Эхо фронтовых радиограмм (Воспоминания защитника Ленинграда) - Головко Василий Афанасьевич (читаем книги онлайн txt) 📗
Мы немного поговорили с земляком, вспомнили нашу Гомельщину.
— У тебя повестка, призывают на фронт?
— Да, завтра на сборный пункт.
— Ладно, не горюй, переговорю с лейтенантом.
Поздно вечером мне вернули документы, я подписал какие-то бумаги и уже через десять минут был в общежитии.
— Что же вы смотались, не попытались даже защитить меня, — сказал я однокашникам, с которыми был вместе в магазине.
— Да мы растерялись, думали если сегодня не отпустят, то завтра пойдем в милицию.
К этому времени ребята, с которыми дружил, разбрелись кто куда.
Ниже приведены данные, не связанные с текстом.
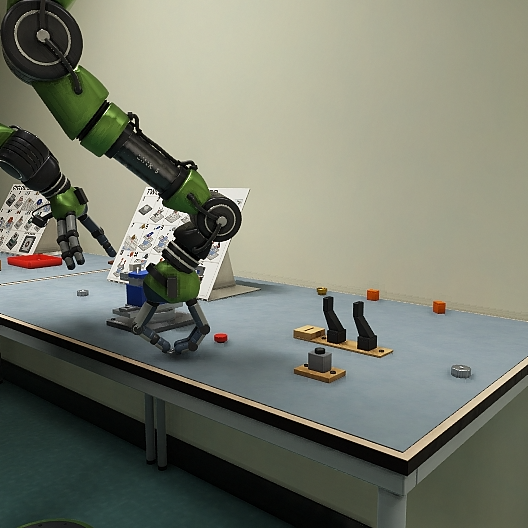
Леша Балакин — коренной ленинградец, 1922 года рождения, был призван в армию в первые дни войны, направлен в минометную школу, которая располагалась около Витебского вокзала. Несколько раз я ходил его навещать, но только однажды нам удалось встретиться в проходной, у будки часового. Перекинулись несколькими фразами. Он интересовался делами в техникуме, расспрашивал о ребятах.
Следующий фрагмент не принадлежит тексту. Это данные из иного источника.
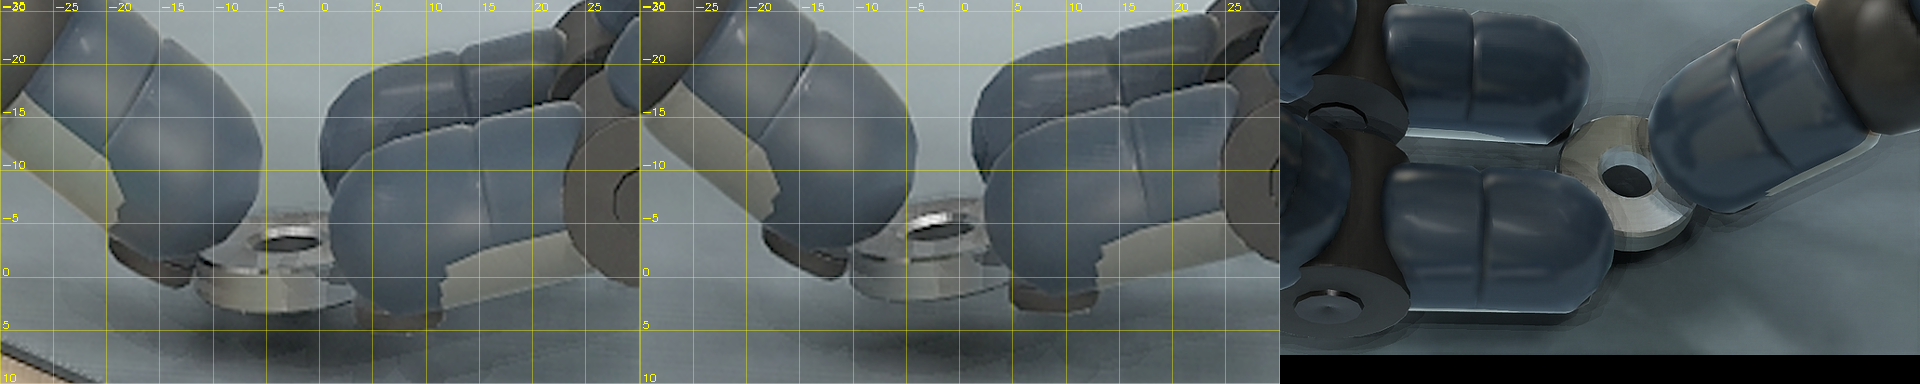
— Я учусь на минометчика, еще несколько дней, и нас отправят на фронт. Зайди к моим родителям домой и передай привет.
Леша Балакин жил с родителями в квартире дома, расположенного на Мойке, третий дом от Исаакиевской площади. Это рядом с техникумом. Подружились мы с ним еще на 1-ом курсе и с тех пор дружба наша была нерасторжима.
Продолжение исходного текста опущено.